Myocardial protection determines how well the heart recovers function after the ischaemic period of an operation, and the concepts are central to understanding cardiac surgical physiology. This entry describes the principles of protection; it does not specify solutions, concentrations, or protocols and is not a basis for individual treatment.

Evidence & guidelines

The field rests on decades of experimental and clinical work, from the European origins of cardioplegia and the St Thomas' Hospital solutions to Buckberg's development of blood cardioplegia and trials of warm versus cold and antegrade versus retrograde delivery. Comparative studies of solution type, temperature, and route continue, and no single approach is universally regarded as superior across all settings.

History

The idea of arresting the heart for surgery dates to mid-twentieth-century experiments, and modern cardioplegia matured in the 1970s and 1980s through European work on crystalloid solutions, exemplified by the St Thomas' Hospital cardioplegic solutions developed by Hearse, Braimbridge, and colleagues.
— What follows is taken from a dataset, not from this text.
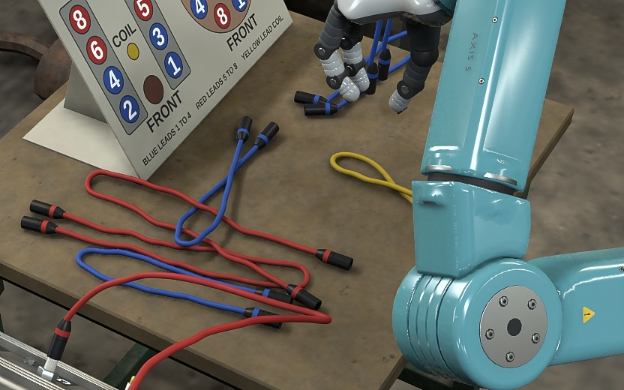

Buckberg's introduction of blood cardioplegia and the subsequent exploration of warm, cold, antegrade, and retrograde strategies shaped the contemporary repertoire of myocardial protection.

Debates

Blood versus crystalloid cardioplegia
Blood cardioplegia adds oxygen-carrying capacity and buffering, while crystalloid solutions are simpler; the relative benefit varies with context and the comparison remains a long-running discussion in myocardial protection.
Warm versus cold and intermittent versus continuous delivery
Temperature and timing of cardioplegia trade hypothermic metabolic suppression against maintained aerobic metabolism and surgical field visibility, and approaches such as intermittent antegrade warm blood cardioplegia illustrate the competing strategies.

Key figures

  • Gerald Buckberg
  • David Hearse
  • Mark Braimbridge
  • Antonio Maria Calafiore

Related topics

Seminal works

  • buckberg-1989
  • braimbridge-1990
  • chambers-1989

Frequently asked questions

Why is the heart deliberately stopped during cardiac surgery?
Stopping the heart in diastole with a cardioplegic solution removes the metabolic cost of contraction and gives the surgeon a still, bloodless field, allowing the muscle to tolerate the period when its own blood supply is clamped off.
What is the difference between blood and crystalloid cardioplegia?
Crystalloid cardioplegia is a salt-based solution, whereas blood cardioplegia mixes the arresting solution with the patient's blood to add oxygen-carrying capacity and buffering. Both are used; the choice depends on the surgeon's strategy and the clinical context.